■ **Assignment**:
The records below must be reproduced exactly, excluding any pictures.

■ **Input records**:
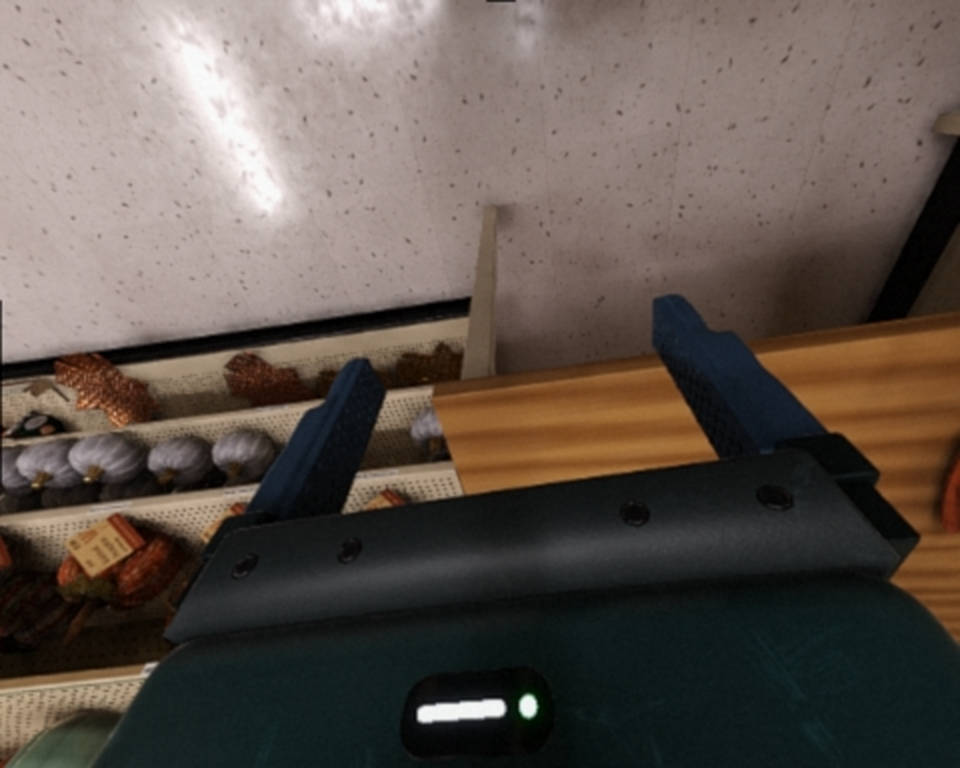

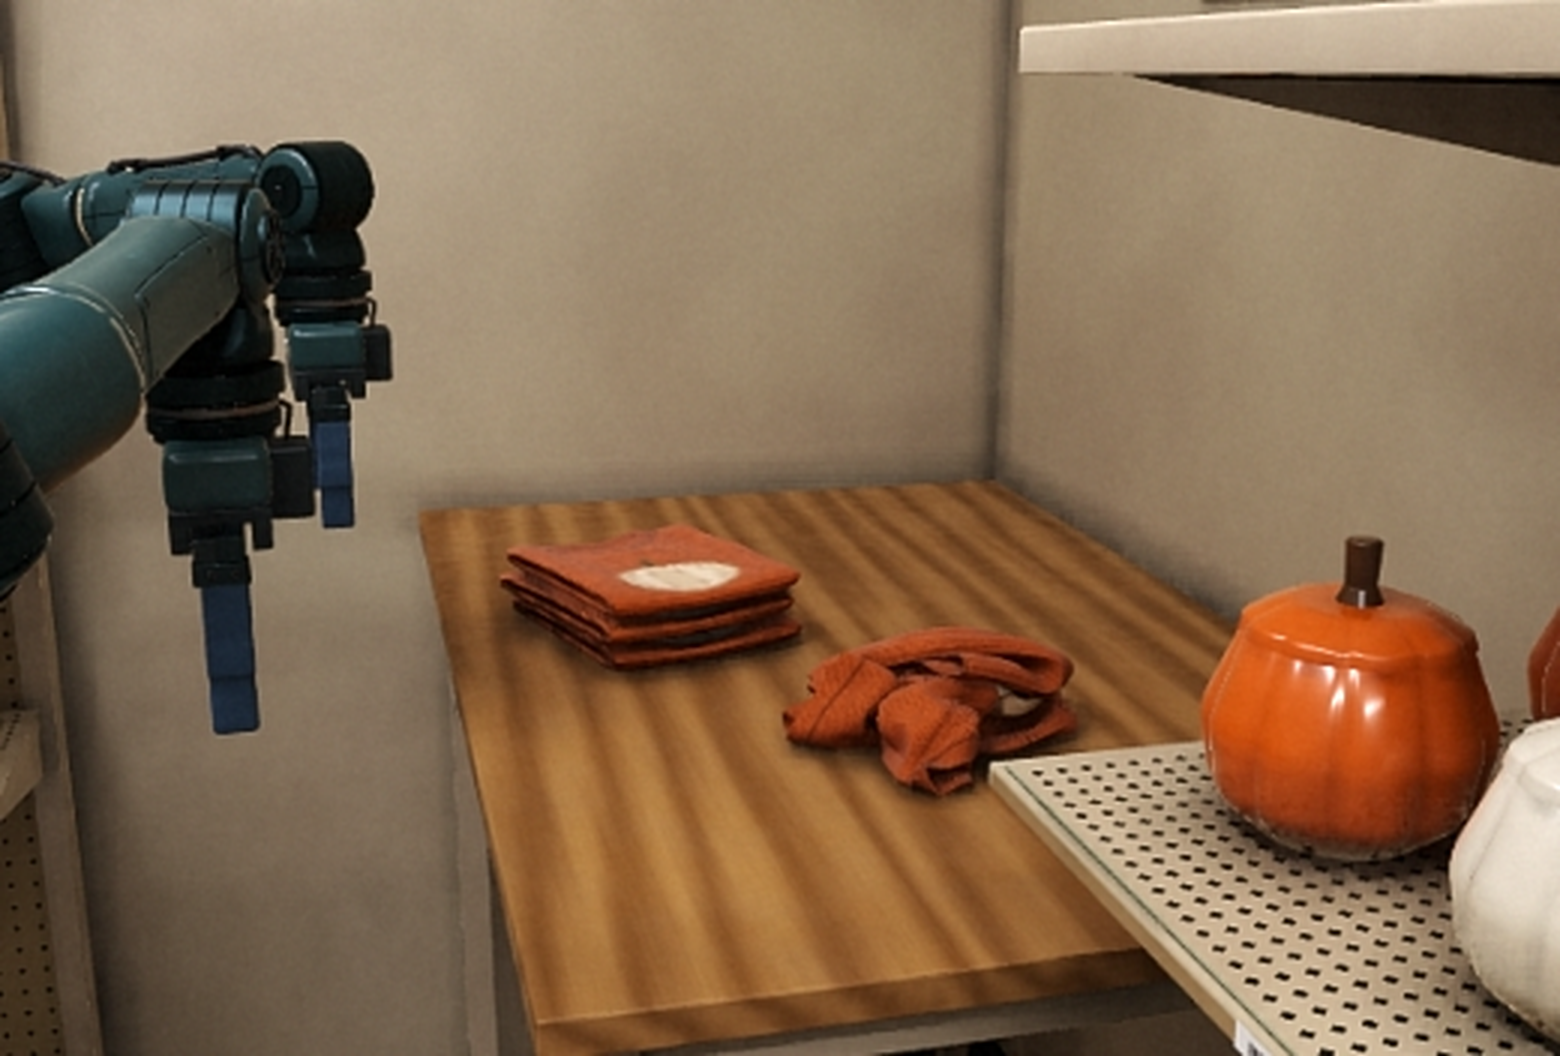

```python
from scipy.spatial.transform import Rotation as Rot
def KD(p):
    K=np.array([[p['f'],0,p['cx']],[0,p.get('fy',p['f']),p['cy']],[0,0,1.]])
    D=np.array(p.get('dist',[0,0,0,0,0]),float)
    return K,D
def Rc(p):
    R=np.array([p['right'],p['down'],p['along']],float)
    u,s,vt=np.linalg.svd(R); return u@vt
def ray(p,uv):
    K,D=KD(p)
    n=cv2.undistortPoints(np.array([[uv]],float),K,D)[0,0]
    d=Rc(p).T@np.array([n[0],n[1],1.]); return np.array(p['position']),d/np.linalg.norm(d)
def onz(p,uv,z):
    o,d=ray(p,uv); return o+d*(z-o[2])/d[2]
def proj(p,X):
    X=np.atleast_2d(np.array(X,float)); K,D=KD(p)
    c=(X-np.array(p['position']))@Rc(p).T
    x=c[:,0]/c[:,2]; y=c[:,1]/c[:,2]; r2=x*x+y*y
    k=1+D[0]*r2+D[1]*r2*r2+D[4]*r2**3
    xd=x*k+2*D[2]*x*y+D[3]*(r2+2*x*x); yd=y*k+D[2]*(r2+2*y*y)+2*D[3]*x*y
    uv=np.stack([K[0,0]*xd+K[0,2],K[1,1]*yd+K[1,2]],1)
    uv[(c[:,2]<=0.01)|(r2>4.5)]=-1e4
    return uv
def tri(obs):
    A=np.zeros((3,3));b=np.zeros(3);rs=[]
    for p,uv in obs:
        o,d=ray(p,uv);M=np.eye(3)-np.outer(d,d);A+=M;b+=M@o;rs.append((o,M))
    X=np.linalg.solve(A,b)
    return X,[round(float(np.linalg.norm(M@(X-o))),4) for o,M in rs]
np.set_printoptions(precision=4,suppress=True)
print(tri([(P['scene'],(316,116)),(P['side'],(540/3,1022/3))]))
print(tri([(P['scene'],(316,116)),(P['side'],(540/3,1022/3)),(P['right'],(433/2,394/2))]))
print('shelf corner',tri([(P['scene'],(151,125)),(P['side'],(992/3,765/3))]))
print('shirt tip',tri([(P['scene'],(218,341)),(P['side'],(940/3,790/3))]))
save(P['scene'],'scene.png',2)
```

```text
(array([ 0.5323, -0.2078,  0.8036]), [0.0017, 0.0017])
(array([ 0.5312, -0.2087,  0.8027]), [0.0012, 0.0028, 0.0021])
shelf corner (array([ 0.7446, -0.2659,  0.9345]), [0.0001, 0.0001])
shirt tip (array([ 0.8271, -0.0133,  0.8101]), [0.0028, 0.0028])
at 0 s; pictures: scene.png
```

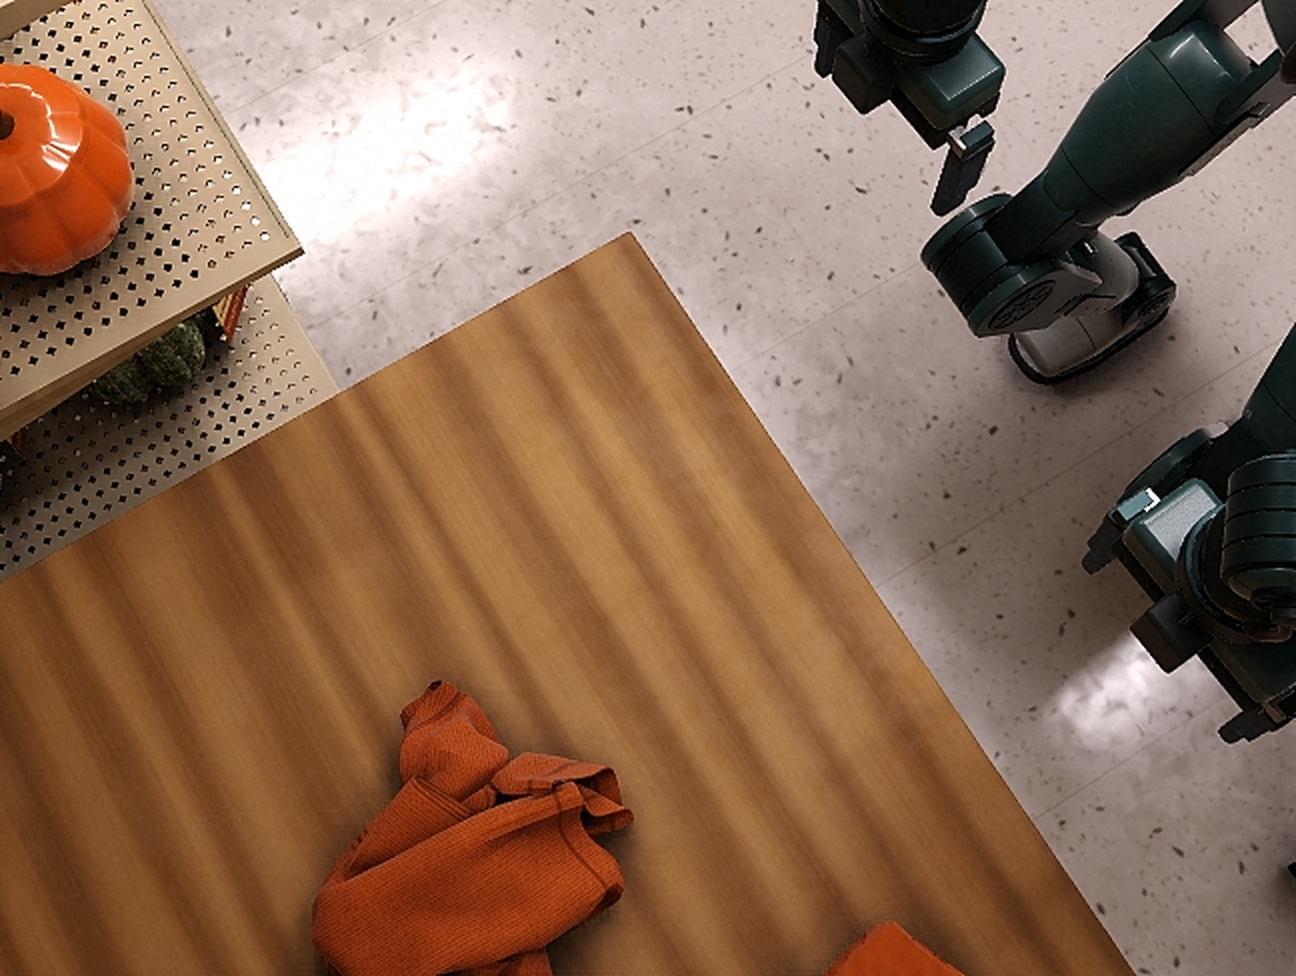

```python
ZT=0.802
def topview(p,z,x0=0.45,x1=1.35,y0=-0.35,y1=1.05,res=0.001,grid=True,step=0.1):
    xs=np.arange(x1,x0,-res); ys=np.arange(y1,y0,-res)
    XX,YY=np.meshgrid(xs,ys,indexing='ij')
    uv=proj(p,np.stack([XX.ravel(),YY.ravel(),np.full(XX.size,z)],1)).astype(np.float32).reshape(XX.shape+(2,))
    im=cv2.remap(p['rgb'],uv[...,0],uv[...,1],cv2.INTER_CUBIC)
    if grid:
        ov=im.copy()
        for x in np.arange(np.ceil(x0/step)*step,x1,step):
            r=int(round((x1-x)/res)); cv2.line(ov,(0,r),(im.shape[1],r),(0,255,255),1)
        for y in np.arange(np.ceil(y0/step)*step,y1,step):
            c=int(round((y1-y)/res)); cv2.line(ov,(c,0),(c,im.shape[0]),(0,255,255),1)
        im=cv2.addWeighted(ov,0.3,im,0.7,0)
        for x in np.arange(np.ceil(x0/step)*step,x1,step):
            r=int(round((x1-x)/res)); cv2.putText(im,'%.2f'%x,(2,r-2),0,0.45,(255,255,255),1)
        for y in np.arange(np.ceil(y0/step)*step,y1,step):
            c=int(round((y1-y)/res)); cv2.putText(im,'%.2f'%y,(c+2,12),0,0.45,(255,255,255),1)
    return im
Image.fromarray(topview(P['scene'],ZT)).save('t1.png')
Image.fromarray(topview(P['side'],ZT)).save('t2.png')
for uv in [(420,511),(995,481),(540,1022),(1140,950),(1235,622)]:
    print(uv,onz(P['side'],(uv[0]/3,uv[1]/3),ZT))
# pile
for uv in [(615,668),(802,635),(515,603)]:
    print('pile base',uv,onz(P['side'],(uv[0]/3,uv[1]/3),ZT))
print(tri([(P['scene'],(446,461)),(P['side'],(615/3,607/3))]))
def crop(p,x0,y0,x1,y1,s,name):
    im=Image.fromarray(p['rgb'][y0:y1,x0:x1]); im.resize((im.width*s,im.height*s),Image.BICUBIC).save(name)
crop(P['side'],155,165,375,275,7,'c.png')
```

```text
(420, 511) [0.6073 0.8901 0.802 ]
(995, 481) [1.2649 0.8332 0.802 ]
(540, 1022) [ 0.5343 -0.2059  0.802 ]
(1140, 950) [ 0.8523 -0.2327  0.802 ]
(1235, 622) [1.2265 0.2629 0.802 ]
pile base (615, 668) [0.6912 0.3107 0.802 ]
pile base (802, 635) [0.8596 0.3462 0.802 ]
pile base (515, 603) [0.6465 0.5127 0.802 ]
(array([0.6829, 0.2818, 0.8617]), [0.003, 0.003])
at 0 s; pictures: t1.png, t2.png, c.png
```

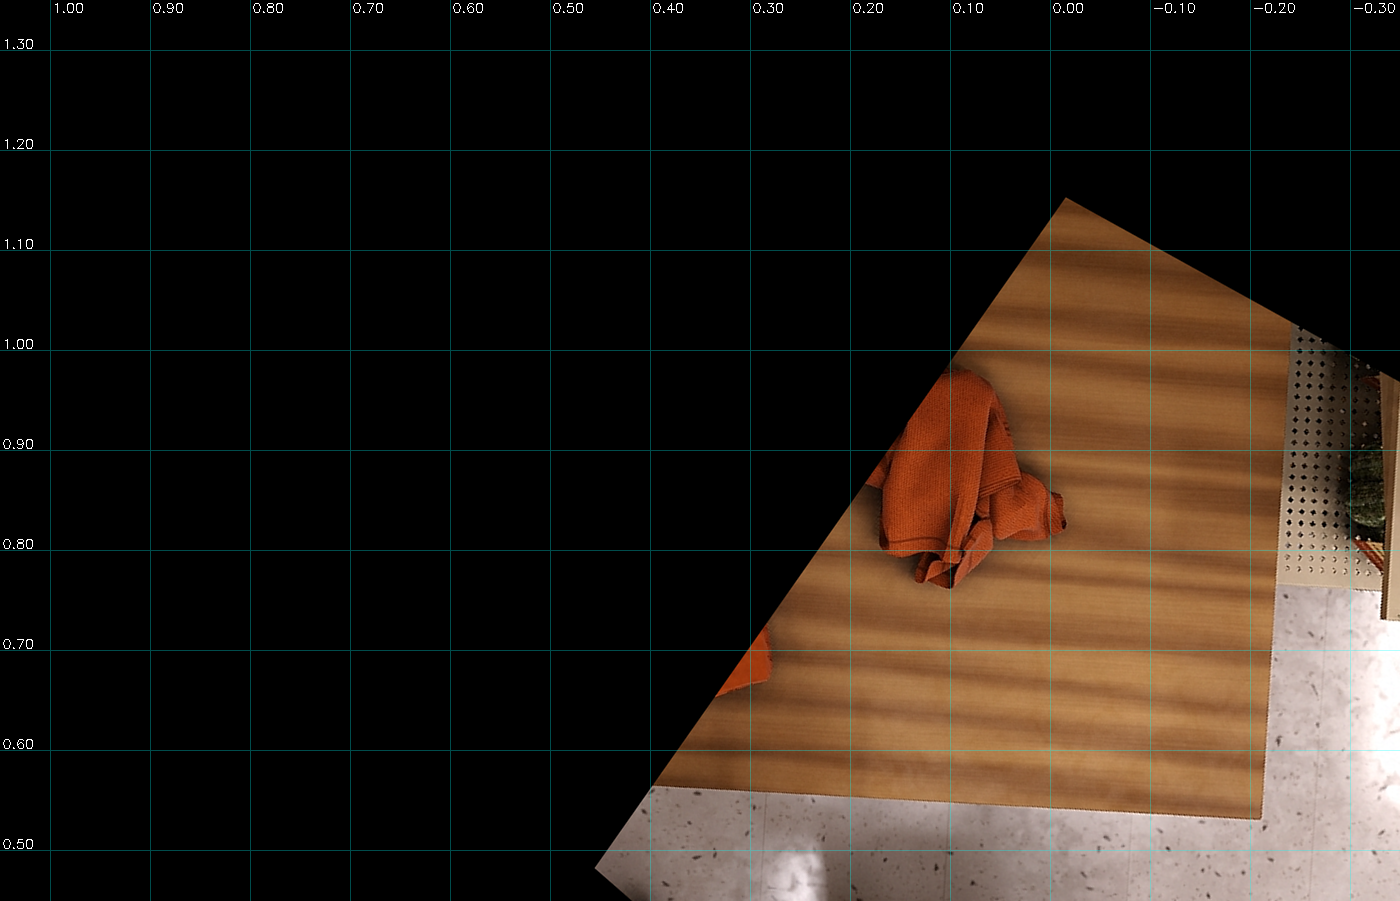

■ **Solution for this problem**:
```python
from scipy.spatial.transform import Rotation as Rot
def KD(p):
    K=np.array([[p['f'],0,p['cx']],[0,p.get('fy',p['f']),p['cy']],[0,0,1.]])
    D=np.array(p.get('dist',[0,0,0,0,0]),float)
    return K,D
def Rc(p):
    R=np.array([p['right'],p['down'],p['along']],float)
    u,s,vt=np.linalg.svd(R); return u@vt
def ray(p,uv):
    K,D=KD(p)
    n=cv2.undistortPoints(np.array([[uv]],float),K,D)[0,0]
    d=Rc(p).T@np.array([n[0],n[1],1.]); return np.array(p['position']),d/np.linalg.norm(d)
def onz(p,uv,z):
    o,d=ray(p,uv); return o+d*(z-o[2])/d[2]
def proj(p,X):
    X=np.atleast_2d(np.array(X,float)); K,D=KD(p)
    c=(X-np.array(p['position']))@Rc(p).T
    x=c[:,0]/c[:,2]; y=c[:,1]/c[:,2]; r2=x*x+y*y
    k=1+D[0]*r2+D[1]*r2*r2+D[4]*r2**3
    xd=x*k+2*D[2]*x*y+D[3]*(r2+2*x*x); yd=y*k+D[2]*(r2+2*y*y)+2*D[3]*x*y
    uv=np.stack([K[0,0]*xd+K[0,2],K[1,1]*yd+K[1,2]],1)
    uv[(c[:,2]<=0.01)|(r2>4.5)]=-1e4
    return uv
def tri(obs):
    A=np.zeros((3,3));b=np.zeros(3);rs=[]
    for p,uv in obs:
        o,d=ray(p,uv);M=np.eye(3)-np.outer(d,d);A+=M;b+=M@o;rs.append((o,M))
    X=np.linalg.solve(A,b)
    return X,[round(float(np.linalg.norm(M@(X-o))),4) for o,M in rs]
np.set_printoptions(precision=4,suppress=True)
print(tri([(P['scene'],(316,116)),(P['side'],(540/3,1022/3))]))
print(tri([(P['scene'],(316,116)),(P['side'],(540/3,1022/3)),(P['right'],(433/2,394/2))]))
print('shelf corner',tri([(P['scene'],(151,125)),(P['side'],(992/3,765/3))]))
print('shirt tip',tri([(P['scene'],(218,341)),(P['side'],(940/3,790/3))]))
save(P['scene'],'scene.png',2)
```

```text
(array([ 0.5323, -0.2078,  0.8036]), [0.0017, 0.0017])
(array([ 0.5312, -0.2087,  0.8027]), [0.0012, 0.0028, 0.0021])
shelf corner (array([ 0.7446, -0.2659,  0.9345]), [0.0001, 0.0001])
shirt tip (array([ 0.8271, -0.0133,  0.8101]), [0.0028, 0.0028])
at 0 s; pictures: scene.png
```


```python
ZT=0.802
def topview(p,z,x0=0.45,x1=1.35,y0=-0.35,y1=1.05,res=0.001,grid=True,step=0.1):
    xs=np.arange(x1,x0,-res); ys=np.arange(y1,y0,-res)
    XX,YY=np.meshgrid(xs,ys,indexing='ij')
    uv=proj(p,np.stack([XX.ravel(),YY.ravel(),np.full(XX.size,z)],1)).astype(np.float32).reshape(XX.shape+(2,))
    im=cv2.remap(p['rgb'],uv[...,0],uv[...,1],cv2.INTER_CUBIC)
    if grid:
        ov=im.copy()
        for x in np.arange(np.ceil(x0/step)*step,x1,step):
            r=int(round((x1-x)/res)); cv2.line(ov,(0,r),(im.shape[1],r),(0,255,255),1)
        for y in np.arange(np.ceil(y0/step)*step,y1,step):
            c=int(round((y1-y)/res)); cv2.line(ov,(c,0),(c,im.shape[0]),(0,255,255),1)
        im=cv2.addWeighted(ov,0.3,im,0.7,0)
        for x in np.arange(np.ceil(x0/step)*step,x1,step):
            r=int(round((x1-x)/res)); cv2.putText(im,'%.2f'%x,(2,r-2),0,0.45,(255,255,255),1)
        for y in np.arange(np.ceil(y0/step)*step,y1,step):
            c=int(round((y1-y)/res)); cv2.putText(im,'%.2f'%y,(c+2,12),0,0.45,(255,255,255),1)
    return im
Image.fromarray(topview(P['scene'],ZT)).save('t1.png')
Image.fromarray(topview(P['side'],ZT)).save('t2.png')
for uv in [(420,511),(995,481),(540,1022),(1140,950),(1235,622)]:
    print(uv,onz(P['side'],(uv[0]/3,uv[1]/3),ZT))
# pile
for uv in [(615,668),(802,635),(515,603)]:
    print('pile base',uv,onz(P['side'],(uv[0]/3,uv[1]/3),ZT))
print(tri([(P['scene'],(446,461)),(P['side'],(615/3,607/3))]))
def crop(p,x0,y0,x1,y1,s,name):
    im=Image.fromarray(p['rgb'][y0:y1,x0:x1]); im.resize((im.width*s,im.height*s),Image.BICUBIC).save(name)
crop(P['side'],155,165,375,275,7,'c.png')
```

```text
(420, 511) [0.6073 0.8901 0.802 ]
(995, 481) [1.2649 0.8332 0.802 ]
(540, 1022) [ 0.5343 -0.2059  0.802 ]
(1140, 950) [ 0.8523 -0.2327  0.802 ]
(1235, 622) [1.2265 0.2629 0.802 ]
pile base (615, 668) [0.6912 0.3107 0.802 ]
pile base (802, 635) [0.8596 0.3462 0.802 ]
pile base (515, 603) [0.6465 0.5127 0.802 ]
(array([0.6829, 0.2818, 0.8617]), [0.003, 0.003])
at 0 s; pictures: t1.png, t2.png, c.png
```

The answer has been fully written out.